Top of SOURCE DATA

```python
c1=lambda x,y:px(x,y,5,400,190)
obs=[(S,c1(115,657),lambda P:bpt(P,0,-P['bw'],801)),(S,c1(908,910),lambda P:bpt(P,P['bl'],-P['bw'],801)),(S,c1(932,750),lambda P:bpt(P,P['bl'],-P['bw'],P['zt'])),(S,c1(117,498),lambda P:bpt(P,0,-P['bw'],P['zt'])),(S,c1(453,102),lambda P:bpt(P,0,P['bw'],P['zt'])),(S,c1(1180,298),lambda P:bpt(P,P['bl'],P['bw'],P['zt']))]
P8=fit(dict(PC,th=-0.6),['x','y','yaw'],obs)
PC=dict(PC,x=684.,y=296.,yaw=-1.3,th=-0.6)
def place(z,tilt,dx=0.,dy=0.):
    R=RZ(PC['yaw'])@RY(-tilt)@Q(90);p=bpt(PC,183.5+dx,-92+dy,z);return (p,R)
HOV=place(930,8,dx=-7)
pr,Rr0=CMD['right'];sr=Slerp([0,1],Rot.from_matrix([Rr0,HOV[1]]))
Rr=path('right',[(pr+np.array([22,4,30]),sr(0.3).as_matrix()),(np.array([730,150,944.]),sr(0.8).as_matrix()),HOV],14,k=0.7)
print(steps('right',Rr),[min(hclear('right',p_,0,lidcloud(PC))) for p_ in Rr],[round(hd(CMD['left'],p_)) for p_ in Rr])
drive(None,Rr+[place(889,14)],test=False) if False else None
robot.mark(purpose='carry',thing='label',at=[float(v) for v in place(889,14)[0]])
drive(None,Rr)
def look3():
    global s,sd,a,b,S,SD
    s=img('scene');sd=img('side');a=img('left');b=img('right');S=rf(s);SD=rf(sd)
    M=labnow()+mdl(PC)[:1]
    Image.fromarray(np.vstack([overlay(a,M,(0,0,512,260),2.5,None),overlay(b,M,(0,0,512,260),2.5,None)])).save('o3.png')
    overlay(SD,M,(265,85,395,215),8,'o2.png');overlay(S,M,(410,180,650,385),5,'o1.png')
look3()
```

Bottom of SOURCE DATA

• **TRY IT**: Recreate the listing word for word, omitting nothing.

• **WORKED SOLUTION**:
```python
c1=lambda x,y:px(x,y,5,400,190)
obs=[(S,c1(115,657),lambda P:bpt(P,0,-P['bw'],801)),(S,c1(908,910),lambda P:bpt(P,P['bl'],-P['bw'],801)),(S,c1(932,750),lambda P:bpt(P,P['bl'],-P['bw'],P['zt'])),(S,c1(117,498),lambda P:bpt(P,0,-P['bw'],P['zt'])),(S,c1(453,102),lambda P:bpt(P,0,P['bw'],P['zt'])),(S,c1(1180,298),lambda P:bpt(P,P['bl'],P['bw'],P['zt']))]
P8=fit(dict(PC,th=-0.6),['x','y','yaw'],obs)
PC=dict(PC,x=684.,y=296.,yaw=-1.3,th=-0.6)
def place(z,tilt,dx=0.,dy=0.):
    R=RZ(PC['yaw'])@RY(-tilt)@Q(90);p=bpt(PC,183.5+dx,-92+dy,z);return (p,R)
HOV=place(930,8,dx=-7)
pr,Rr0=CMD['right'];sr=Slerp([0,1],Rot.from_matrix([Rr0,HOV[1]]))
Rr=path('right',[(pr+np.array([22,4,30]),sr(0.3).as_matrix()),(np.array([730,150,944.]),sr(0.8).as_matrix()),HOV],14,k=0.7)
print(steps('right',Rr),[min(hclear('right',p_,0,lidcloud(PC))) for p_ in Rr],[round(hd(CMD['left'],p_)) for p_ in Rr])
drive(None,Rr+[place(889,14)],test=False) if False else None
robot.mark(purpose='carry',thing='label',at=[float(v) for v in place(889,14)[0]])
drive(None,Rr)
def look3():
    global s,sd,a,b,S,SD
    s=img('scene');sd=img('side');a=img('left');b=img('right');S=rf(s);SD=rf(sd)
    M=labnow()+mdl(PC)[:1]
    Image.fromarray(np.vstack([overlay(a,M,(0,0,512,260),2.5,None),overlay(b,M,(0,0,512,260),2.5,None)])).save('o3.png')
    overlay(SD,M,(265,85,395,215),8,'o2.png');overlay(S,M,(410,180,650,385),5,'o1.png')
look3()
```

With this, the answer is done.